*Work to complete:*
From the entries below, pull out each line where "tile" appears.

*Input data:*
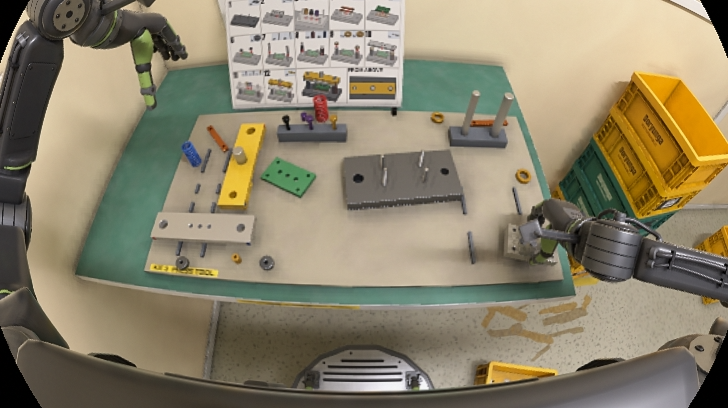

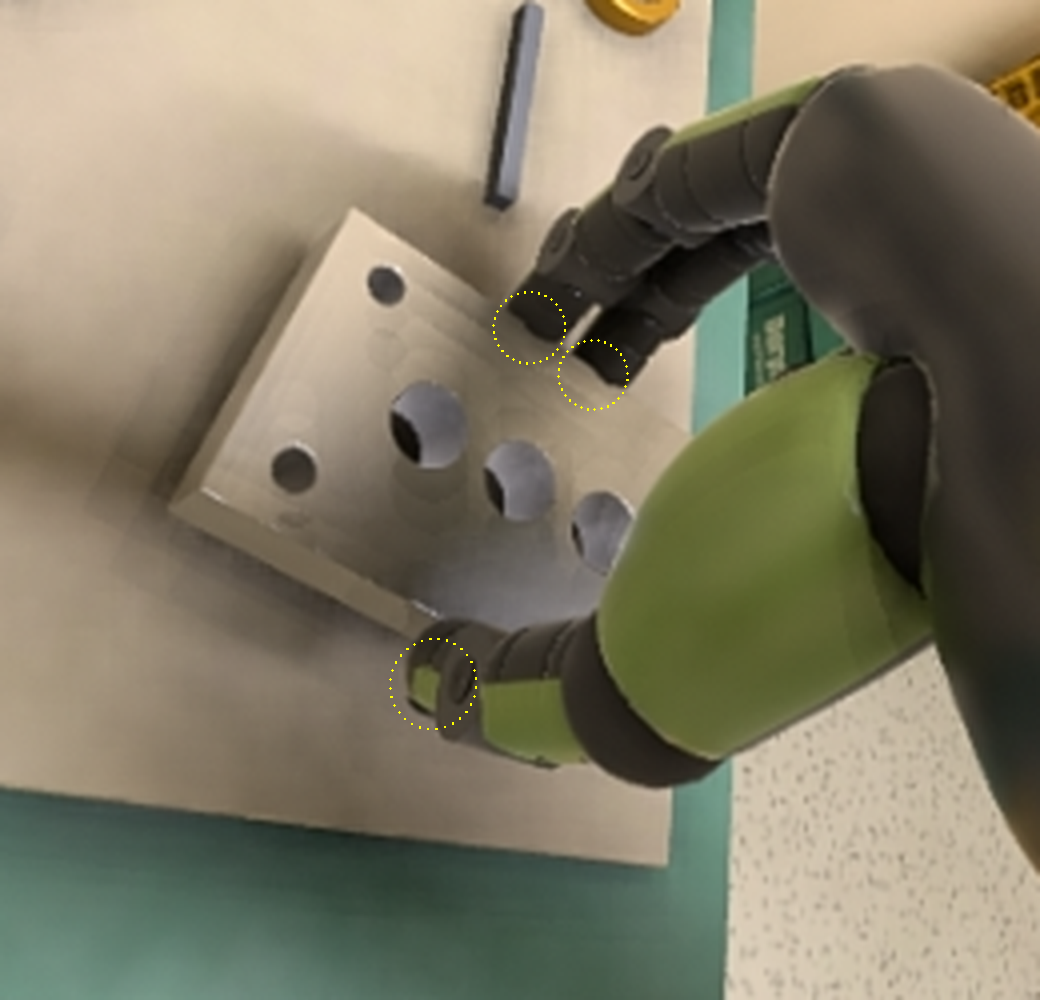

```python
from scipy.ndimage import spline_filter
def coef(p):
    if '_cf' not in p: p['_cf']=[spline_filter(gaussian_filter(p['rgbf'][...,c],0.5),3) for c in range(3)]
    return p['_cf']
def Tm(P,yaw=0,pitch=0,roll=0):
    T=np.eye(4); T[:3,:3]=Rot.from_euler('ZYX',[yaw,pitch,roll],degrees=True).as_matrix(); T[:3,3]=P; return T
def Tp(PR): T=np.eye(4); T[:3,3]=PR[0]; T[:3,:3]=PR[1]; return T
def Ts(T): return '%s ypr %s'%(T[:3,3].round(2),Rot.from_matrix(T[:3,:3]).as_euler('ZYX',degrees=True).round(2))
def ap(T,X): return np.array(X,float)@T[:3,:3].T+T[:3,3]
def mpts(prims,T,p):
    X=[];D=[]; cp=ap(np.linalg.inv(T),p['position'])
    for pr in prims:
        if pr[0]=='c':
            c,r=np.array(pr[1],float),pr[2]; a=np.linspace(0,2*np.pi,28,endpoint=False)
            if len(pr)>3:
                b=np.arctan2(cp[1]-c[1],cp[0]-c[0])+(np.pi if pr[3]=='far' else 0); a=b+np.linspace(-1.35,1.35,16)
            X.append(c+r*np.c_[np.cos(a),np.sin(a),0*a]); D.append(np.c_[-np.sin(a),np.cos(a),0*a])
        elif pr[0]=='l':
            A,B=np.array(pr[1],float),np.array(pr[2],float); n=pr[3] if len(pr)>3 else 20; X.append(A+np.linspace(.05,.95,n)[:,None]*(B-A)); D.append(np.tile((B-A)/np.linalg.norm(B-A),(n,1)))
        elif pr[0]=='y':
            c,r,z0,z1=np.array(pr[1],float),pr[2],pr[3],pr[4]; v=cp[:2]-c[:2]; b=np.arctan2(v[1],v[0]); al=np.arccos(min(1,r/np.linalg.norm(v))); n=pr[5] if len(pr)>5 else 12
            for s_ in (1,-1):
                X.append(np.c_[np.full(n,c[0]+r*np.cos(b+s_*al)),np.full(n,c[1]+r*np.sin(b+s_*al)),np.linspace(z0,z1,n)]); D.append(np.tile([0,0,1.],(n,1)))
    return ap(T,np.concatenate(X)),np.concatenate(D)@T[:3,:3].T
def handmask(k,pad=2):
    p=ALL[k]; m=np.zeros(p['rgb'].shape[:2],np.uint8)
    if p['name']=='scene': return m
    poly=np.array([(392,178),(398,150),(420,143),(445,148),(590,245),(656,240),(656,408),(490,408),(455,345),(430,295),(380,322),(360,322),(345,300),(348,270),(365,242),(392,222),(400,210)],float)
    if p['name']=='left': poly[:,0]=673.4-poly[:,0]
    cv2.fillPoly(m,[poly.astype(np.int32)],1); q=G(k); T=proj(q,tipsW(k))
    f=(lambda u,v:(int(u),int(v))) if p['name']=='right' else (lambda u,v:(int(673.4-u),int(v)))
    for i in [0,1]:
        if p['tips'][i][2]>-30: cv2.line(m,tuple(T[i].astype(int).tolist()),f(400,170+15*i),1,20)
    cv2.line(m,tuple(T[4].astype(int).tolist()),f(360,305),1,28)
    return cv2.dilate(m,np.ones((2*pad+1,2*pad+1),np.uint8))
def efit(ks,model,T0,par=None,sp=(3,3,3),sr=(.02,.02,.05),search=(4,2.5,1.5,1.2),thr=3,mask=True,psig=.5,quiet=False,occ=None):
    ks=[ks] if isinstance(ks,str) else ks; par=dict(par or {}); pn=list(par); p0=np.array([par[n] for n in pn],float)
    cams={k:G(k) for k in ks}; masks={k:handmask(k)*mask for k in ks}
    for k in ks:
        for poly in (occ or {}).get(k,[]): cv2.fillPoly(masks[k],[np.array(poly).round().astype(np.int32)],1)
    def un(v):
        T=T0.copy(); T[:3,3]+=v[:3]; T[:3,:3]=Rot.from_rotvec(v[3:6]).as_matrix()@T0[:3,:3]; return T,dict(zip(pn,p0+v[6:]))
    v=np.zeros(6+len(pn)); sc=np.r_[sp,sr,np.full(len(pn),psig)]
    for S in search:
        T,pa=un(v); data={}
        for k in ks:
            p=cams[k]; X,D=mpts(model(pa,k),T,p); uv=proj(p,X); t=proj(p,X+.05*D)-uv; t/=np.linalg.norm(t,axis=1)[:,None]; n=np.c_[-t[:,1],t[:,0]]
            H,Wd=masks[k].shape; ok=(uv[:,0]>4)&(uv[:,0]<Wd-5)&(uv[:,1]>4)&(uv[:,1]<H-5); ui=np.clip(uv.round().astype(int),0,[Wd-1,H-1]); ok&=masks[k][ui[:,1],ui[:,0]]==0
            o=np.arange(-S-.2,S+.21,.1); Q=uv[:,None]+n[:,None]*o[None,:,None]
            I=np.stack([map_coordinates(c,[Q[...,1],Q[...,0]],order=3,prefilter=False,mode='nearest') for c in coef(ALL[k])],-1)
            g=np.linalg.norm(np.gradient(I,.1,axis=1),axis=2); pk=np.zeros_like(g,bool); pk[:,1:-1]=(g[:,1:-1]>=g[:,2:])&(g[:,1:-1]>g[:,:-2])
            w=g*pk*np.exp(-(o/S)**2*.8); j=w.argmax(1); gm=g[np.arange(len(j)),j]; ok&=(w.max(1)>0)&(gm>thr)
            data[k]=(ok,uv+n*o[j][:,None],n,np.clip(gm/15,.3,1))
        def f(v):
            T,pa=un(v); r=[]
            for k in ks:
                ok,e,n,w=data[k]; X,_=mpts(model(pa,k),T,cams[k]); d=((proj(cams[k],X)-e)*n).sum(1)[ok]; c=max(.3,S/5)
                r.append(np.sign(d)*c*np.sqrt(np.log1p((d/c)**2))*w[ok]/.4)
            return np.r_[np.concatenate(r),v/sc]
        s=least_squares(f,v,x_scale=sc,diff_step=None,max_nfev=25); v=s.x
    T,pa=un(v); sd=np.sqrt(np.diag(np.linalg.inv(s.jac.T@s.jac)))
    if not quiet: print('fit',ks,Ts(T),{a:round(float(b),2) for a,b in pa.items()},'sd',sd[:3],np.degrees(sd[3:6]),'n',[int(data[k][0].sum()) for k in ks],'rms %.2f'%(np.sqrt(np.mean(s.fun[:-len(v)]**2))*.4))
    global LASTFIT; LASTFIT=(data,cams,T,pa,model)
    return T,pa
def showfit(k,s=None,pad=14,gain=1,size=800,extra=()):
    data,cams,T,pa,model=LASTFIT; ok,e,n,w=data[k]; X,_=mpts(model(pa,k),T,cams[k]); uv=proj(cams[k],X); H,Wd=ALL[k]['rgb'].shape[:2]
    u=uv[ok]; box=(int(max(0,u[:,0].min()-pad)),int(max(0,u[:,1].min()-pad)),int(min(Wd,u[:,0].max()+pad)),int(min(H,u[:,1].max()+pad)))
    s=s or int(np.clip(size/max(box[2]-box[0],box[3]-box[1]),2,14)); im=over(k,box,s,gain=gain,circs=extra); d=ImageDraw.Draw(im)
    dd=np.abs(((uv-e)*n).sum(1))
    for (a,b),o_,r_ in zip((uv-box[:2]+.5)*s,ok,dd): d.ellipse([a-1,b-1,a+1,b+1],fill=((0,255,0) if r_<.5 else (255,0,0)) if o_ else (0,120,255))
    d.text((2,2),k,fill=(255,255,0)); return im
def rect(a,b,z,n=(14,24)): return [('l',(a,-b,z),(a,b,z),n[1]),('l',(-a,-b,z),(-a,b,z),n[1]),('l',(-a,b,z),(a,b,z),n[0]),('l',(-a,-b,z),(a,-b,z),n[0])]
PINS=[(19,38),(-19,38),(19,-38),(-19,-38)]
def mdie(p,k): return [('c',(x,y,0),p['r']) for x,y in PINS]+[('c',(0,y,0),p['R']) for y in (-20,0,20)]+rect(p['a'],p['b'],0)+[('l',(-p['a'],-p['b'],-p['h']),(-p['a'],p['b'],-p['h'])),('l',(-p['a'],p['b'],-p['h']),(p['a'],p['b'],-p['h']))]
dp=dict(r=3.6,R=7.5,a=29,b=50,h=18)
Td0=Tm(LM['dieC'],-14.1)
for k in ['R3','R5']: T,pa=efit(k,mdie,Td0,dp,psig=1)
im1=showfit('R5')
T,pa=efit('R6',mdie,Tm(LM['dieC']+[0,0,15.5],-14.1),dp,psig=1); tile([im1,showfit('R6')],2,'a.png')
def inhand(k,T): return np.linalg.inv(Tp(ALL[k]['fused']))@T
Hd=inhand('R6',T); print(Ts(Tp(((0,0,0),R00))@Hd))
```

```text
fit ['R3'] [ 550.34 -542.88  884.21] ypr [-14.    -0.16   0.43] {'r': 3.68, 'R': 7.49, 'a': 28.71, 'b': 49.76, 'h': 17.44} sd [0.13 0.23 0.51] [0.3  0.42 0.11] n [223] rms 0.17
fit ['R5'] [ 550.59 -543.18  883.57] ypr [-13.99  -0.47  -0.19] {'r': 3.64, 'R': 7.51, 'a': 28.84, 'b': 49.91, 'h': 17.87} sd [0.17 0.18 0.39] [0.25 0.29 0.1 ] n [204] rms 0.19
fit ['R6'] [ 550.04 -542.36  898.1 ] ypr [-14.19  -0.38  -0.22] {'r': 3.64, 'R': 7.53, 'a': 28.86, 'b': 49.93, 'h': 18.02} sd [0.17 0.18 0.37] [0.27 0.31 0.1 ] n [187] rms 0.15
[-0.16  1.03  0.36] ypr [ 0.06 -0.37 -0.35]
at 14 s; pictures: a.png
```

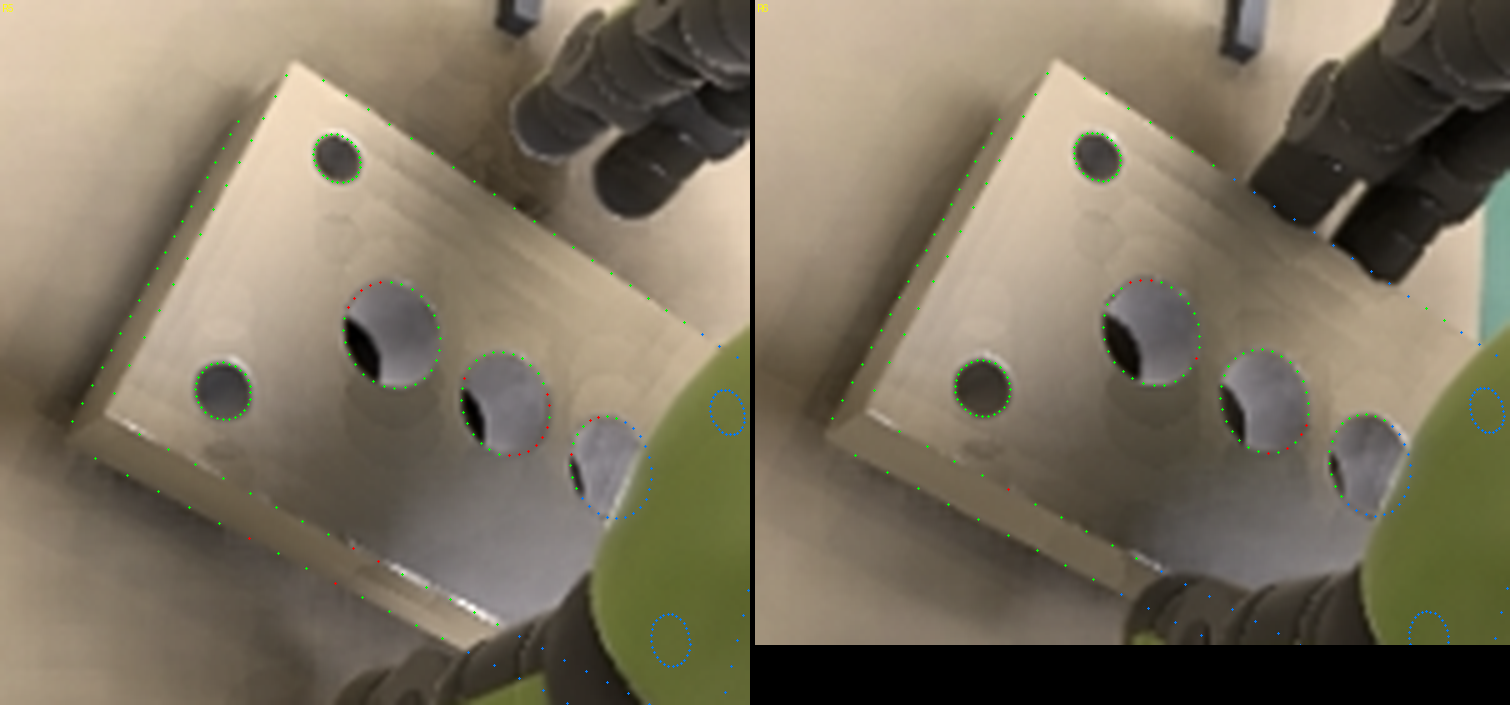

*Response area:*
            A,B=np.array(pr[1],float),np.array(pr[2],float); n=pr[3] if len(pr)>3 else 20; X.append(A+np.linspace(.05,.95,n)[:,None]*(B-A)); D.append(np.tile((B-A)/np.linalg.norm(B-A),(n,1)))
                X.append(np.c_[np.full(n,c[0]+r*np.cos(b+s_*al)),np.full(n,c[1]+r*np.sin(b+s_*al)),np.linspace(z0,z1,n)]); D.append(np.tile([0,0,1.],(n,1)))
T,pa=efit('R6',mdie,Tm(LM['dieC']+[0,0,15.5],-14.1),dp,psig=1); tile([im1,showfit('R6')],2,'a.png')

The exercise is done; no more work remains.